主な登場人物はこの主人公とその幼馴染、そして裏山で自殺未遂のところを主人公の彼に見つかって自殺を思いとどまる少女。

まず、この主人公と幼馴染の関係が本当に良い。

作中彼らが最終的に恋仲になることはないのだけれど、それでも彼らの間に流れる、かと言って単なる友人として割り切ることのできないどうしようもなさに心を鷲掴みにされる。

2人とも互いを気遣っているから、私の中ではお互いを見つめる眼差しは優しくてそれでいて、ちょっぴり羨望を含んでいる。ただただ相手を傷つけてしまうことを恐れていて、そこから一歩踏み出すだけの覚悟があったならまた違った関係になったのかもしれないが、きっとそんな覚悟など必要としていない。

 

お互い30歳までに本物の愛が見つからなければ結婚しようよ、と話をする場面がある。

決して冗談で言っているのではないけれど、彼らが結婚することはないだろうな、と思ってしまうような雰囲気が絶妙。恋愛とか片思いとかそういうすれ違いではなくて。
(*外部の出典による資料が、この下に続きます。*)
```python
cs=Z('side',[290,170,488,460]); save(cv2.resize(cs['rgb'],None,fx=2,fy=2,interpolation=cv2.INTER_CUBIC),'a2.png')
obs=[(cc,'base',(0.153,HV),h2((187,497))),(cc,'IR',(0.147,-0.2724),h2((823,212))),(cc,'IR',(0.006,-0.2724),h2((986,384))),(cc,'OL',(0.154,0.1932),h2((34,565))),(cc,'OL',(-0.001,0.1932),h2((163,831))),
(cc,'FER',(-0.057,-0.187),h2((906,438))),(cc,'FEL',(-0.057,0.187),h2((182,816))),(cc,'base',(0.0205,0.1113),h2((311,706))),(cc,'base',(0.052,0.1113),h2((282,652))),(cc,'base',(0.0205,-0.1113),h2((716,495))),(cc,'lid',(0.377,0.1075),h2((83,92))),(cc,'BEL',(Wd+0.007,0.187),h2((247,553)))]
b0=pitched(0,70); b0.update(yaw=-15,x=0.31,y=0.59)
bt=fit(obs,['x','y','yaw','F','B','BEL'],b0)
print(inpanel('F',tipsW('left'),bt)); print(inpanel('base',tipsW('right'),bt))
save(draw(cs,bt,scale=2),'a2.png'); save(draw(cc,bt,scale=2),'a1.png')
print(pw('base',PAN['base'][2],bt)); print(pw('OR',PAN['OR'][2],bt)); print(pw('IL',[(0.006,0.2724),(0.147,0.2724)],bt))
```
なんというか、恋とは縁遠い方向に、互いを少しだけ特別視しすぎている感じ。

 幼馴染は主人公のことを布団の中で想っても眠れなくなるどころか逆に熟睡できるというし、

主人公は笑ってなくても幼馴染のことは凄く好きだから、無理して笑う必要はないのだと臆面もなく言ってのけてしまう。

私はそれを愛と呼んでもよいのではないのかと思うのに、彼らは互いを過大評価するが故に、ここに本物の愛はないという。

本当にこの場面はただひたすらに優しくて、なんだか哀しい。

 

 

一方、主人公と自殺未遂の少女。

互いを名前ではなくイルカ、セミと呼び合い、交わされる会話は年齢不相応に大人びていてどこか浮世離れしている。

のらりくらりとしたセミの言動に翻弄されながらも、心を亡くしたというセミに少しずつ惹かれていく。

最終章では、時間は一気に進み主人公は図書館で勤務する妻帯者となっている。

それでも先の夏のセミと過ごした7日間のことをずっと悔いている。

初めて読んだ時は作品の静謐な部分ばかりに共感して、そこをひたすらに自分の中で増幅して反芻して浸っていたのだけれど、改めて読み返してこの作品の前向きな結末にここまでやわらかい気持ちになるとは思ってもいなかった。

そうして、以前ほどどこか後ろ暗い気持ちを抱かなくなったことを少しだけ寂しいと思う。

何かに罰せられていなければならないような気がする、幸せを享受するのに相応しくないという主人公を見て、共感というより痛々しくて見ていられないような気持ちになる。君は十分優しい、頼むからそんな悲しいこと言わないでくれ、と。

そうして、最後には過去ではなくちゃんと今を見ることができるようになった主人公の姿にどこか安心する。

この結末を綺麗だと感じる気持ちに変わりはないけれど、以前のように感傷的な気持ちでいっぱいになることはない。

多分、この作品のそういう部分から私が少しだけ離れてしまったのだ。

 

 

あの時の感性が死んでしまったのだ、なんて今の私が過去の私のことをしたり顔で語るのは傲慢だって最果タヒが言ってた。だから多分、感性だけでなく、過去の私ごと死んでしまったのだ。死人に口なし。

十代に共感する奴はみんな嘘つき

十代に共感する奴はみんな嘘つき

 

 

その変化を少しだけ悲しいと思うのは今の私の身勝手だけれど、過去の私がこの『プールの底に眠る』で少しだけ生かされていたという事実だけは胸に留めておいてもいいと思っている。

未来の私の好きな小説の3本の指にいつまでも入っている保証はないけれど、いつまでも私にとってかけがえのない作品であることに、変わりはない。